When and where she lived:

Esther 2:5-6 – Now there was in the citadel of Susa a Jew of the tribe of Benjamin, named Mordecai son of Jair, the son of Shimei, the son of Kish, who had been carried into exile from Jerusalem by Nebuchadnezzar king of Babylon, among those taken captive with Jehoiachin king of Judah.

Esther lived in Susa. This was made the capital city of the Persian Empire by Cambyses II. Later Darius the Great built a magnificent palace there that was added to by his successors. Eventually the city was conquered by Alexander the Great. Interestingly, it is famous for weddings. First, for Esther’s wedding with Ahasuerus (Xerxes) and then later for the Susa Weddings, where Alexander the Great married 10,000 Macedonians and Persians in a grand ceremony intended to unite the two civilizations.

Ahasuerus was ambitious and planned a full scale campaign against Greece. It is likely that the royal feasts recorded in chapter one were intended to promote confidence in the government for this war effort.

Training and occupation:

Esther 2:7 – Mordecai had a cousin named Hadassah, whom he had brought up because she had neither father nor mother.
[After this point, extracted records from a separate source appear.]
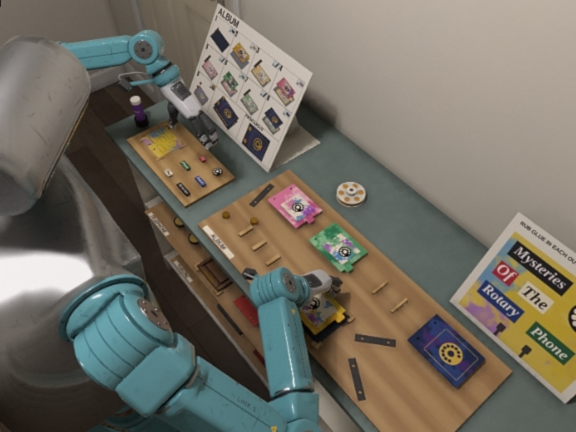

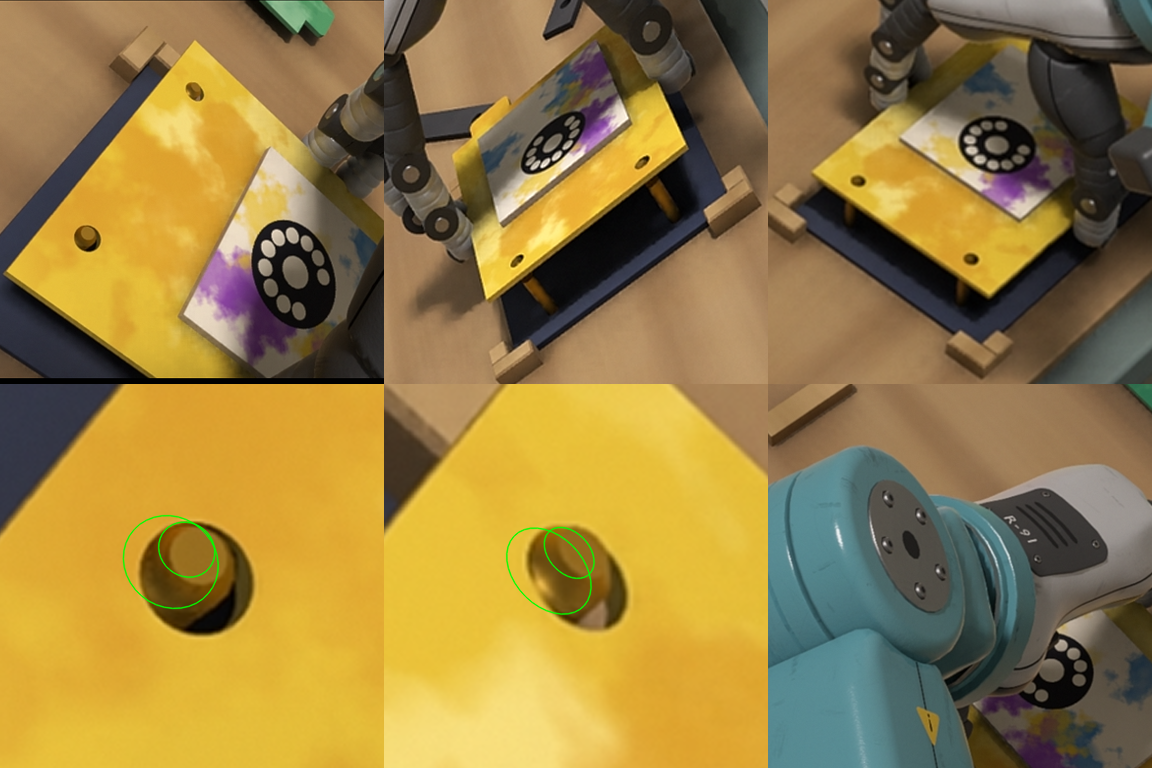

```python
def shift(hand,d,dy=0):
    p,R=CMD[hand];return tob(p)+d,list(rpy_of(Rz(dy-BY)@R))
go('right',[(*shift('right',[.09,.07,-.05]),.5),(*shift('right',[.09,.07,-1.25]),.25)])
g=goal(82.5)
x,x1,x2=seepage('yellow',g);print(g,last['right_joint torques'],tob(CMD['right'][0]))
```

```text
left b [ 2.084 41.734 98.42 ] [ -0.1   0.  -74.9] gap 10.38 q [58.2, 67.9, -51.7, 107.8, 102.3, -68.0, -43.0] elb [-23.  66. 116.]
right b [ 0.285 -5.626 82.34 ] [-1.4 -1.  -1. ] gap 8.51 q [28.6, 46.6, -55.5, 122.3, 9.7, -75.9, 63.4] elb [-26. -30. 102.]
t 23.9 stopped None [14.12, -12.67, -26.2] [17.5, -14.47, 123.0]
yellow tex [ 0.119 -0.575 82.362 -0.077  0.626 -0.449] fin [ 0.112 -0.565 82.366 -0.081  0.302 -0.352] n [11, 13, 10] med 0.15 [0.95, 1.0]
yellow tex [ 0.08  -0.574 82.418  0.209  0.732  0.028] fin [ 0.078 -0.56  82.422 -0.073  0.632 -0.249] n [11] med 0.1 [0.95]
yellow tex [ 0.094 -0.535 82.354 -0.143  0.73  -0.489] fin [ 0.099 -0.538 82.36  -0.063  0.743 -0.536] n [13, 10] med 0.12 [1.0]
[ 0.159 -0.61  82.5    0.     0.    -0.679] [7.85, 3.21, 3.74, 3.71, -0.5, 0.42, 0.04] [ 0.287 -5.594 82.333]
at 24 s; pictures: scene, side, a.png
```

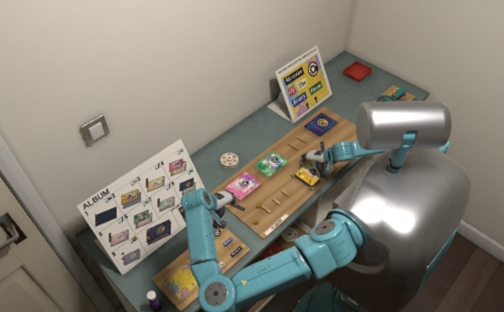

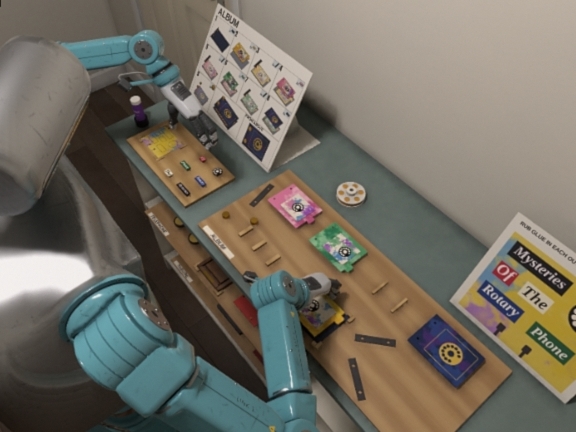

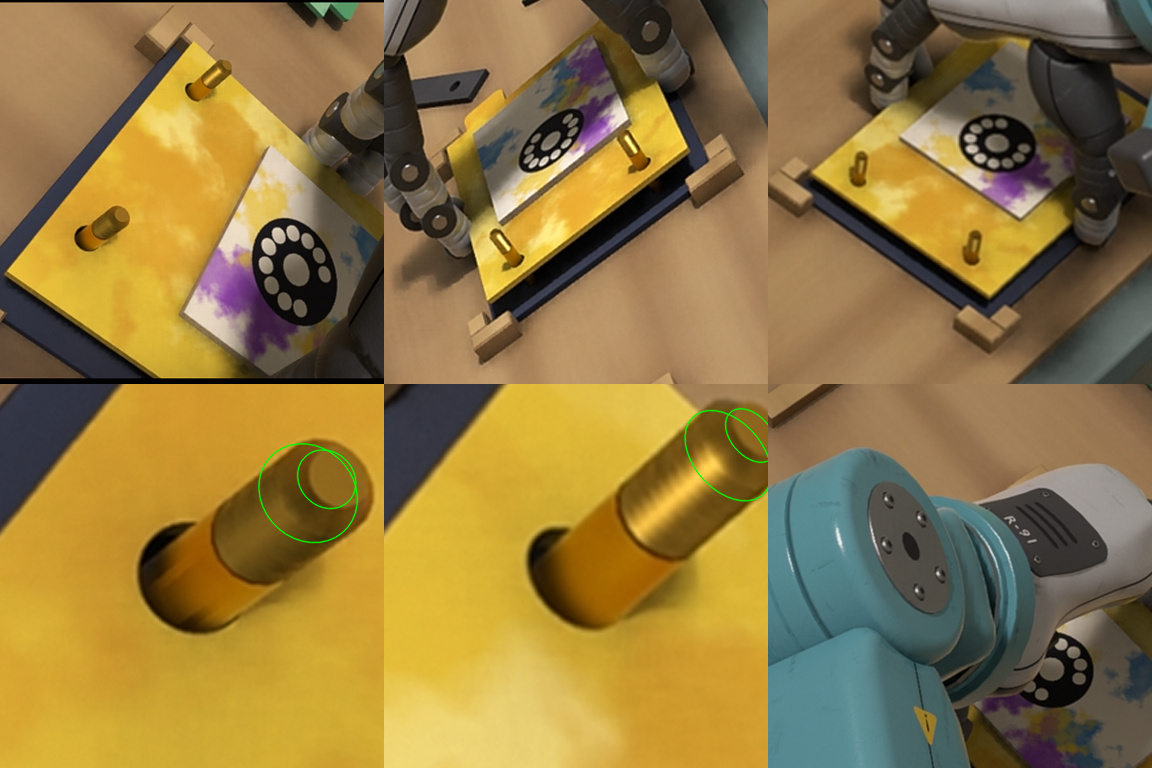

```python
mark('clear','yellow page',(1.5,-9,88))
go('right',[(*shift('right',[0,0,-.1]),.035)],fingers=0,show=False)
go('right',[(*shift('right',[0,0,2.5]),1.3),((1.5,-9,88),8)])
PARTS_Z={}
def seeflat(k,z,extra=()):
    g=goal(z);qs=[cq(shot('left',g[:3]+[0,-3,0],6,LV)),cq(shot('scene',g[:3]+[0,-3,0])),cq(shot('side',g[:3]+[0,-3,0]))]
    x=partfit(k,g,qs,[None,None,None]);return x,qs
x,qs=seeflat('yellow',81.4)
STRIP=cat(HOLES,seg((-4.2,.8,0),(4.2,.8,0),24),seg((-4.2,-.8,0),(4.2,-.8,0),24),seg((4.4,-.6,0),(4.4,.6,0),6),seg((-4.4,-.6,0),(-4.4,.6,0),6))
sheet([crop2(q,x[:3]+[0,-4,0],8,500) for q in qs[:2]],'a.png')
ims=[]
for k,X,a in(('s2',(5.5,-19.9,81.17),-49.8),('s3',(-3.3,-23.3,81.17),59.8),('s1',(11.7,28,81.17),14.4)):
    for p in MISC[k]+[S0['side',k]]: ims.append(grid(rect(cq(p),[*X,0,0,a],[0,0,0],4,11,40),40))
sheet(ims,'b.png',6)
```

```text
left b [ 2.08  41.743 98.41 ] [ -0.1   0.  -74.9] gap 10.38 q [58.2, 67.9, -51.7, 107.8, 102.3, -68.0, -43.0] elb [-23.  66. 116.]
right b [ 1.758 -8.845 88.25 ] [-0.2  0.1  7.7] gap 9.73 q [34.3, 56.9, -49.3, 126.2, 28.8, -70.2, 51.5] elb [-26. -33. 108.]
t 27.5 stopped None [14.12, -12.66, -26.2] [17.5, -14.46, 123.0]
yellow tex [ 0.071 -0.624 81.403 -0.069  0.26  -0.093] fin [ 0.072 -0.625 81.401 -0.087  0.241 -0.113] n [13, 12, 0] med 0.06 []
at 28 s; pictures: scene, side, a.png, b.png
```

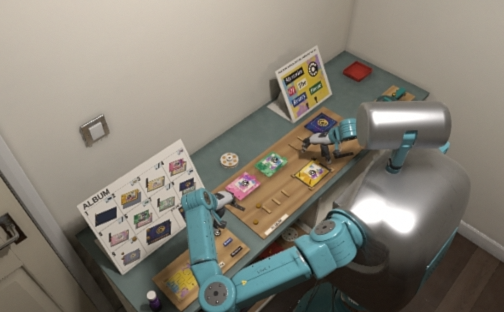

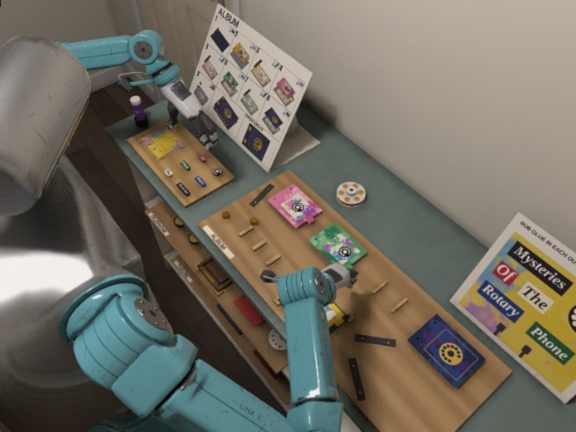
This young woman, who was also known as Esther, had a lovely figure and was beautiful. Mordecai had taken her as his own daughter when her father and mother died.

Nothing is written about her occupation prior to selection into the king’s harem. She is described as being a “young woman” with a “lovely figure.” The search was made for “beautiful young virgins.” (Esther 2:2)

As a young woman in that culture, she did not have a choice about the matter. She was selected by the officials who had direct authority from the king.

None of them were given a choice. It was the king’s edict and he was the most powerful man in their world. Their wishes or their family’s wishes were not relevant. Esther is carried away by circumstances outside of her control.

Esther 2:12-14, 17-18 – Before a young woman’s turn came to go in to King Xerxes, she had to complete twelve months of beauty treatments prescribed for the women, six months with oil of myrrh and six with perfumes and cosmetics. And this is how she would go to the king: Anything she wanted was given her to take with her from the harem to the king’s palace. In the evening she would go there and in the morning return to another part of the harem to the care of Shaashgaz, the king’s eunuch who was in charge of the concubines. She would not return to the king unless he was pleased with her and summoned her by name. Now the king was attracted to Esther more than to any of the other women, and she won his favor and approval more than any of the other virgins. So he set a royal crown on her head and made her queen instead of Vashti. And the king gave a great banquet, Esther’s banquet, for all his nobles and officials. He proclaimed a holiday throughout the provinces and distributed gifts with royal liberality.

Esther was put through a twelve month training and beautifying program. In addition to the beauty treatments, she and the other ladies would have been taught proper palace etiquette and expectations for their role as concubines. For some it was probably a spectacular and bedazzling experience. They were transported from their own normal life to a carefree life of luxury and ease. For others, it would have been terrifying. They were snatched from their homes and families without any choice and forced into a life of isolation (from the outside world) and virtual slavery.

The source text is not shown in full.